Ici, le bout de bois est beaucoup plus grand et doit être saisi à deux mains. Il n'existe pas d'assaut en bâton, car, même avec des protections, ce sport s'avèrerait trop dangereux. La beauté du geste et réalisme des coups (qu'on ne retrouve pas toujours dans les arts martiaux), permet d'avoir une approche atypique du maniement du bâton.

Aux six coups de base de canne (donnés cette fois à deux mains sur les mêmes surfaces), s'ajoutent des coups "coulissés" et des piqués. Pour la petite histoire, le bâton français a hérité sa technique de la pratique de l'épée à deux mains, des armes d'hast et du fameux "Quater staff" anglais.

Par Frédéric Morin
Président ASCA PARIS

Au sein de l'école, nous étudierons à la fois le bâton Français, et la canne, au sein du même cours, de manière à s'habituer à toutes les tailles de bâtons, que l'on peut trouver en cas de nécessité. Cependant l'enseignement dispensé comprend des frappes mais aussi des clés et des projections, du moins, celles que permet un bâton.

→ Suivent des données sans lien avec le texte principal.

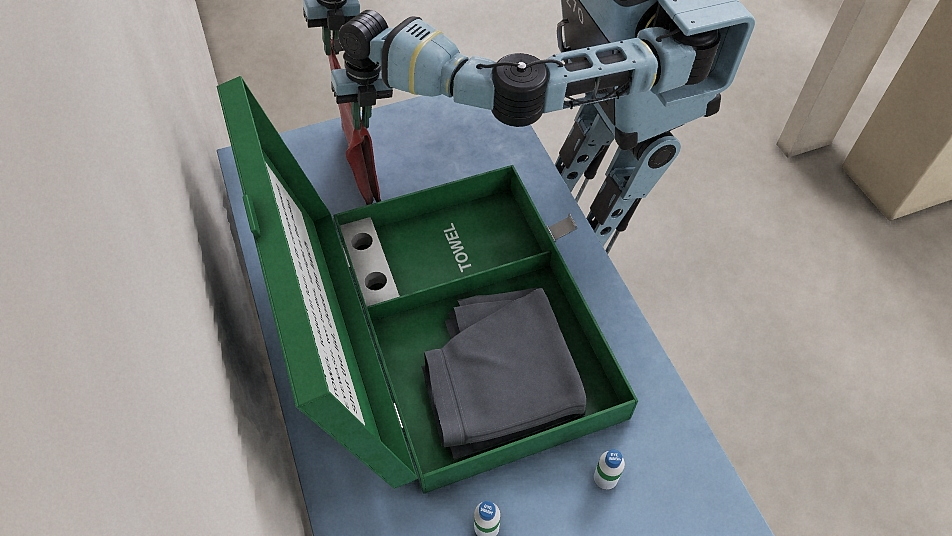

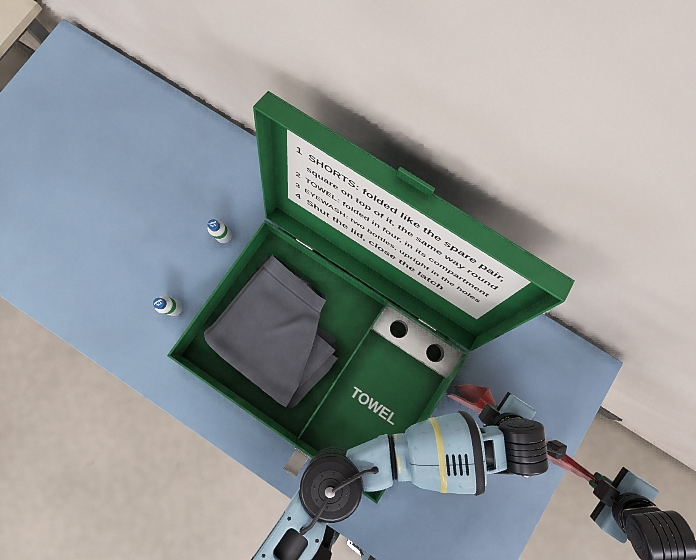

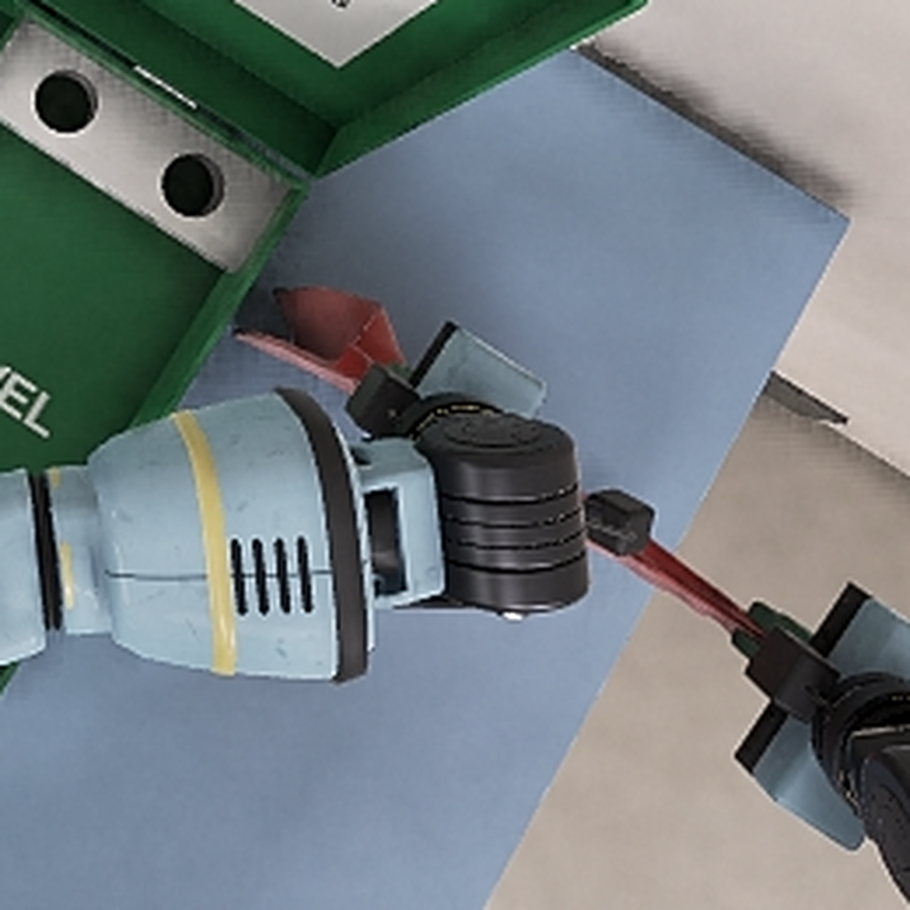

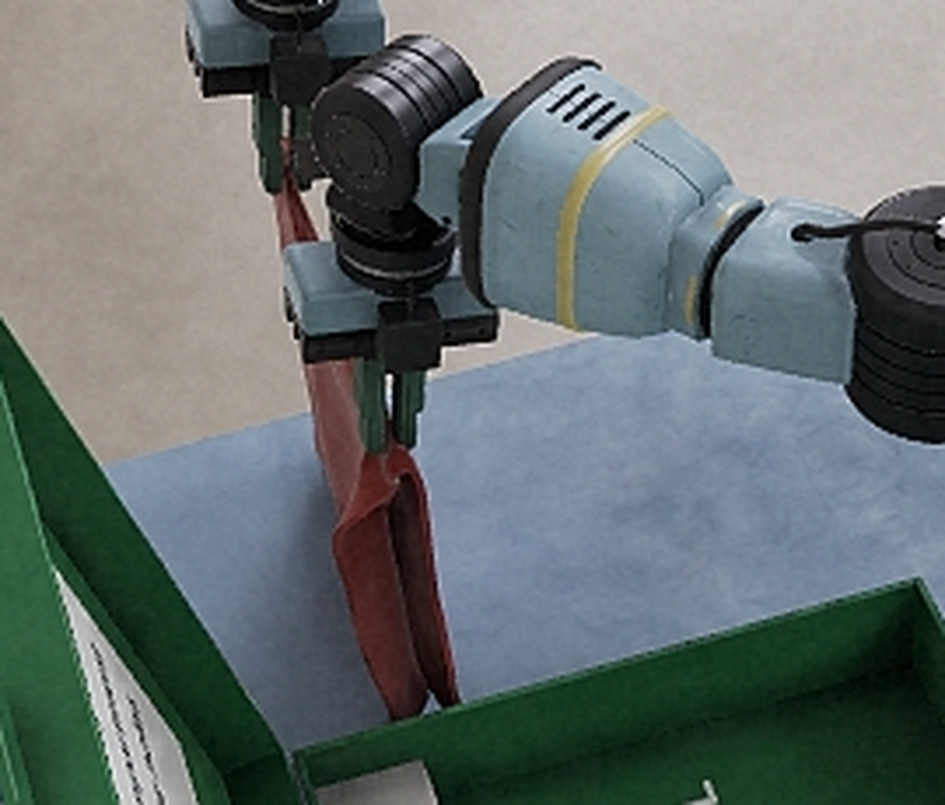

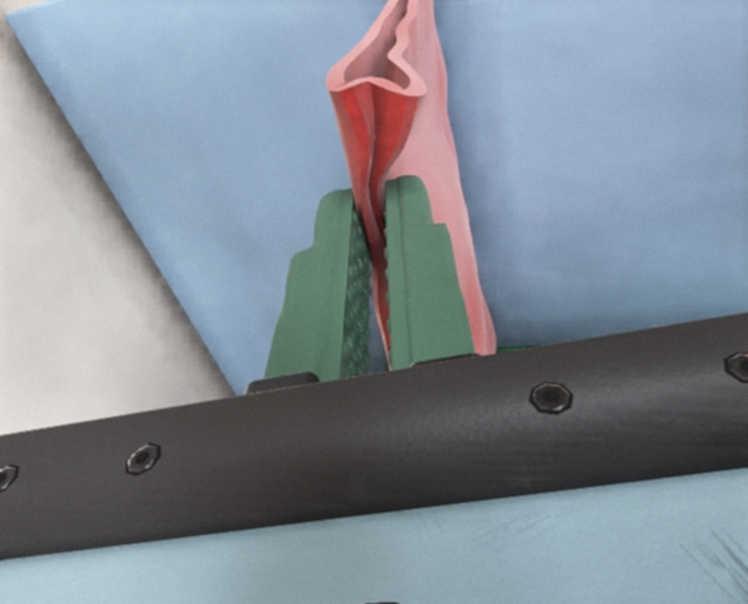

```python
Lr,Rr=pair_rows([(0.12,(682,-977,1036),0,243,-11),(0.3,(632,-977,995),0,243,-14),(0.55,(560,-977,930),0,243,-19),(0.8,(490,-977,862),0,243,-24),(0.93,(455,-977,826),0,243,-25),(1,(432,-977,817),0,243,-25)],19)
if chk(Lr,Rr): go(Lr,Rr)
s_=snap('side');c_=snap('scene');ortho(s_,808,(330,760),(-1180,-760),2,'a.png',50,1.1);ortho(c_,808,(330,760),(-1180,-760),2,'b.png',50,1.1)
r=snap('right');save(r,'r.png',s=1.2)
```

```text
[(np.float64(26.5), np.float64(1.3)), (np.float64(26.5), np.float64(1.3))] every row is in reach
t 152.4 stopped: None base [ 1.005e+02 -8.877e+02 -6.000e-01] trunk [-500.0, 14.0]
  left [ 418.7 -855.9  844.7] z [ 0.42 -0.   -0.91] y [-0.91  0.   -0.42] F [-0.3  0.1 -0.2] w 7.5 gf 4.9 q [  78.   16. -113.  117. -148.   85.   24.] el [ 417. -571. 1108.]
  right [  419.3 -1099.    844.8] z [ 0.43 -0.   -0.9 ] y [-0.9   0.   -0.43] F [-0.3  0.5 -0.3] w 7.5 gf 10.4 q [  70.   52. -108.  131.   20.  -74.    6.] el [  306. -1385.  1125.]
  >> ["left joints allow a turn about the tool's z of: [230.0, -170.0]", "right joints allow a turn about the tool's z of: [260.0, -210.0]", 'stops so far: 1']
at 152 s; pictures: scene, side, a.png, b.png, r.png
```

En parallèle, nous étudierons le maniement du couteau, pour deux raisons :

- Durant une époque, il n'était pas rare de voir des cannes comportant des stylets ou des petites lame vissées dans le manche, qui permettaient soit un maniement à deux armes, soit un maniement seul de l'une ou de l'autre arme. On retrouvera par ailleurs ce type de maniement dans d'autres styles, comme l'escrime pirate ou l'escrime Italienne.

- Le couteau (ou assimilé, comme le cutter, le tournevis...) est malheureusement une arme assez courante lors des agressions de nos jours.

Les styles complémentaires

Pour les styles ajoutés à l'enseignement de l'école, les sites sont assez nombreux et bien fournis pour qu'il ne soit pas nécessaire de tout détailler ici.